Frontera / Border
A border is a paradox, at once a real phenomenon and something spectral. It is a line − of Euclidean geometry − drawn on paper to sketch out a map. It is nothing more than an abstraction. And yet it is not a neutral abstraction. On the contrary, it has the power both to reveal the real world and to conceal it, and, what is more, to intervene in it. What do the lines demonstrate to us?And what don't they demonstrate? What is left out by the hand that drew them, and why? Surely it is hardly us to whom the map we meant to decipher is addressed?[1] On the one hand, the line can suddenly register ostensibly established divisions imposed by some nation-state: a product of the imaginary, which tries to demand sovereign power over bodies and their movements through space. The bleeding wound on the face of the earth, lives lost, lives destroyed, the line becomes a wall.... On the other hand, the line is free: it allows for a reimagining and a reordering of the world.
The works gathered together in this show encompass over 40 years and several different artistic generations. Despite the continued insistence on the importance of map-making and its pointed deconstructivist critiques, we also note definite generational interests, which reflect particular geopolitical, social and cultural tensions over the decades.
Evident in the 1970s and '80s is a huge concern for the geopolitical construction and configuration of the region known as Latin America and its identity. On the one hand, this zone is seen as an object constructed by the intervention and interest of the United States − the fierce experimental field in which to try out shock doctrine, as applied by military dictatorships. This is clearly and tersely shown by Paulo Bruscky in his América Latina: the continent superimposed with its target aimed at Brazil, the land marked by three red bullet holes. The other face of this intervention − the everyday violence of neoliberal economic policies − is also acutely shown in the photocopies (xerographies) of Jorge Caraballo, El Sueño de Reagan [Reagan's Dream] and IBM, in which each of the countries is represented by its new image, composed of its own name plus the logo of some transnational company based in the U.S.A., as in the title of the latter of the two works, in which the computer company IBM is meant to signify the “IBeroaMerican” region. The continent, stereotyped as magical, exotic, erotic, is present too, more subtly and much more humorously, in the works of Anna Bella Geiger. In 1972 Horacio Zabala understood the power of abstraction well when he wrote “Este papel es una cárcel,” "This paper is a jail." One of his most iconic works becomes usefull for rethinking the maps which the artist continues to produce to the present day, insisting on erasing the familiar, as occurs as well in others made by his contemporaries.

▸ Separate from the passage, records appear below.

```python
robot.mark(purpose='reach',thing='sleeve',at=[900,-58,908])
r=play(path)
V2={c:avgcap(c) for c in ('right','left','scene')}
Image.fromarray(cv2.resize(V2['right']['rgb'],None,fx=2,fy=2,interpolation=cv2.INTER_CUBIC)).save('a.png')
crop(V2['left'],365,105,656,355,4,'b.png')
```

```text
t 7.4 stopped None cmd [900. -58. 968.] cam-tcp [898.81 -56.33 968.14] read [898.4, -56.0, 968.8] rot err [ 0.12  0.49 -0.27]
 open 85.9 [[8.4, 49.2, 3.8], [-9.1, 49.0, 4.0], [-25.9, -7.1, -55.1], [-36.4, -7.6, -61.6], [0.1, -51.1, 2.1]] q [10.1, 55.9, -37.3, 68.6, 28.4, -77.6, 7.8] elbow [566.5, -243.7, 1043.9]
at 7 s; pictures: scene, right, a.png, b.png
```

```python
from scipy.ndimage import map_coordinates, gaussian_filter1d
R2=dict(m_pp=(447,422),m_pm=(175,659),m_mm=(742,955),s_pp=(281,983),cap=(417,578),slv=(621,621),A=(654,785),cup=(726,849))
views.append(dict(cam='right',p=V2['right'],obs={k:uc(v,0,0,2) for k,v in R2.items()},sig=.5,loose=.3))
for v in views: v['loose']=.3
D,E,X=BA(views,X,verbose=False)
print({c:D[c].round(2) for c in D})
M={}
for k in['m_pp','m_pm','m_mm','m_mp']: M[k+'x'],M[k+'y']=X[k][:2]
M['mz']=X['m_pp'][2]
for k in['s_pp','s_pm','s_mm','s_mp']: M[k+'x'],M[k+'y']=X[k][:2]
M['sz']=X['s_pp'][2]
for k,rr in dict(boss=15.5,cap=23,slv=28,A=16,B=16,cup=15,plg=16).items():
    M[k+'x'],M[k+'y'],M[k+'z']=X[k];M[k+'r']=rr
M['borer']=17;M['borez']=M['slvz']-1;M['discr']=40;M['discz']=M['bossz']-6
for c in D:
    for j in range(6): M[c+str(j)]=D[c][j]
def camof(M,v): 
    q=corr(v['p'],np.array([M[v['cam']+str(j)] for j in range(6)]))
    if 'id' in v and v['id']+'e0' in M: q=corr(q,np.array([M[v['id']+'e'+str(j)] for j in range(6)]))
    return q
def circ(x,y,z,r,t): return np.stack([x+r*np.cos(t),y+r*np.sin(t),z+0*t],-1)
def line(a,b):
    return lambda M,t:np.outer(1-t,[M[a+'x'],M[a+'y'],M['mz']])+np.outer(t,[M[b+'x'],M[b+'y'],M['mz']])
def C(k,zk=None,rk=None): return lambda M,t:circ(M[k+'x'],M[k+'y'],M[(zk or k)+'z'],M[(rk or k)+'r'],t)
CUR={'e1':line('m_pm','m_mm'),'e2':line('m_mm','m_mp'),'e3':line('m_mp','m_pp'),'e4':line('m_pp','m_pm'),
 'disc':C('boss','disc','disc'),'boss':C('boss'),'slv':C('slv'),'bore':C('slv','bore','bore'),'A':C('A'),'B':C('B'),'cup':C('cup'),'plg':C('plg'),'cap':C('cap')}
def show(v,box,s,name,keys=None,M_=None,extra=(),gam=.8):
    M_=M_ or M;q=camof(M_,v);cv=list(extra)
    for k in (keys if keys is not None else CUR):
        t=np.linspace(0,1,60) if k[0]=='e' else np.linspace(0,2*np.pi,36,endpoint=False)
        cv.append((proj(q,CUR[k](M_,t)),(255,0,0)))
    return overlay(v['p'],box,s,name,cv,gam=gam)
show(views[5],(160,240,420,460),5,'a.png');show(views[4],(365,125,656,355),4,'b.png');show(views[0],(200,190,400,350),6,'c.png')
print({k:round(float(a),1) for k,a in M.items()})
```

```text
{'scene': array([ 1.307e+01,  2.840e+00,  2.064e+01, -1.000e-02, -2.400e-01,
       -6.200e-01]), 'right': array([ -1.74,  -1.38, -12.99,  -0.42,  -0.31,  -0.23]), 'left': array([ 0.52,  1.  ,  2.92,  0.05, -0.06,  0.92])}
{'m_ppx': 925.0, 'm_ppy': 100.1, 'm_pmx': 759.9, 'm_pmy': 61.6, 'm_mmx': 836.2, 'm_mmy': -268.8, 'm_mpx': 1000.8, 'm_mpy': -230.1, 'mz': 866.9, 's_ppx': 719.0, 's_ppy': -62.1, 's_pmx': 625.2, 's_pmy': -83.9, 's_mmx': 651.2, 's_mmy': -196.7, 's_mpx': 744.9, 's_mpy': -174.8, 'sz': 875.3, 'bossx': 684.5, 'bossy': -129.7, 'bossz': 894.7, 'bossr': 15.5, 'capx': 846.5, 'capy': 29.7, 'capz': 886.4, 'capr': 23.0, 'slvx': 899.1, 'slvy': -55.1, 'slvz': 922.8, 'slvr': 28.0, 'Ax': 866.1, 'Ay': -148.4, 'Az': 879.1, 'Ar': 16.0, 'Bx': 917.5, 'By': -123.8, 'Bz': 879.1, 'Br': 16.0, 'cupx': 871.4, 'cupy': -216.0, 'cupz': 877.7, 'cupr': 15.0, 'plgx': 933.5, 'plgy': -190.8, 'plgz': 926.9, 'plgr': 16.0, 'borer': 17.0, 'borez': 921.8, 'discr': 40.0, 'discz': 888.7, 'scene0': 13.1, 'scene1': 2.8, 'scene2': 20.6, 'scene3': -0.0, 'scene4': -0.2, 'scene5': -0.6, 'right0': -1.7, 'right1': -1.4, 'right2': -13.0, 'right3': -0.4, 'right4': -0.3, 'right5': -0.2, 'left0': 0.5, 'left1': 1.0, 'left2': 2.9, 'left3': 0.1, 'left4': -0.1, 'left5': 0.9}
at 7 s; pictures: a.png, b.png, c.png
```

Though art of the '70s is firmly associated with ideological conceptualisms and their political turn, we already see forming at this time another sort of consciousness and concern which seems to dominate the works of younger artists. In this direction, consciousness of the global scope, of the permanent and absolute porousness of borders, and of their violently imposed character, is expressed almost prophetically in the works of Nicolás García Uriburu. His World Water Environment (Ambiente acuático mundial) aims to encompass and unify the whole world's waterways. Let us imagine that his characteristic jade green pigment moves, starting with seas, little by little penetrating into rivers, and flows into the smallest streams and creeks, ultimately to vanish and reunite with the earth. This environment comprises everything, all we can imagine and describe. The rivers no longer separate the nation-states as artificially assigned border-lines. Quite to the contrary: they unite them, denying the national and nationalistic concerns through the element we all depend on: the water that sustains us. Likewise, in SUR, from 1994, the continent loses its famliar form, less by its inversion à la Joaquín Torres García, than by a negation of its fixed outline rigidly separating the sea from the land. This imaginary, which I would call hydrographic, is present in the most recent works − in Luis Hernández Mellizo's Costa [Coast] and Alicia Herrero's series El Viaje Revolucionario [The Revolutionary Journey]. Whereas, in the latter artist's words, her hydrographies form “foreclosed or silenced natural and cultural bonds of union" that call for an interruption to political division in Latin America," they also point to their planetary pressure, the expansion of union to a worldwide level that implicates humans and the non-human alike.
This final notion aims to posit a new geopolitical consciousness – a planetary consciousness – loosened at last from the abstract boundaries established by human powers.
Dorota Biczel
Dorota Biczel is a doctoral candidate in art history at the University of Texas at Austin (USA), a researcher and a freelance curator.
[1] Some of these ideas have been taken from Mapping Latin America: A Cartographic Reader, edited by Jordana Dym and Karl Offen (Chicago: University of Chicago Press, 2011).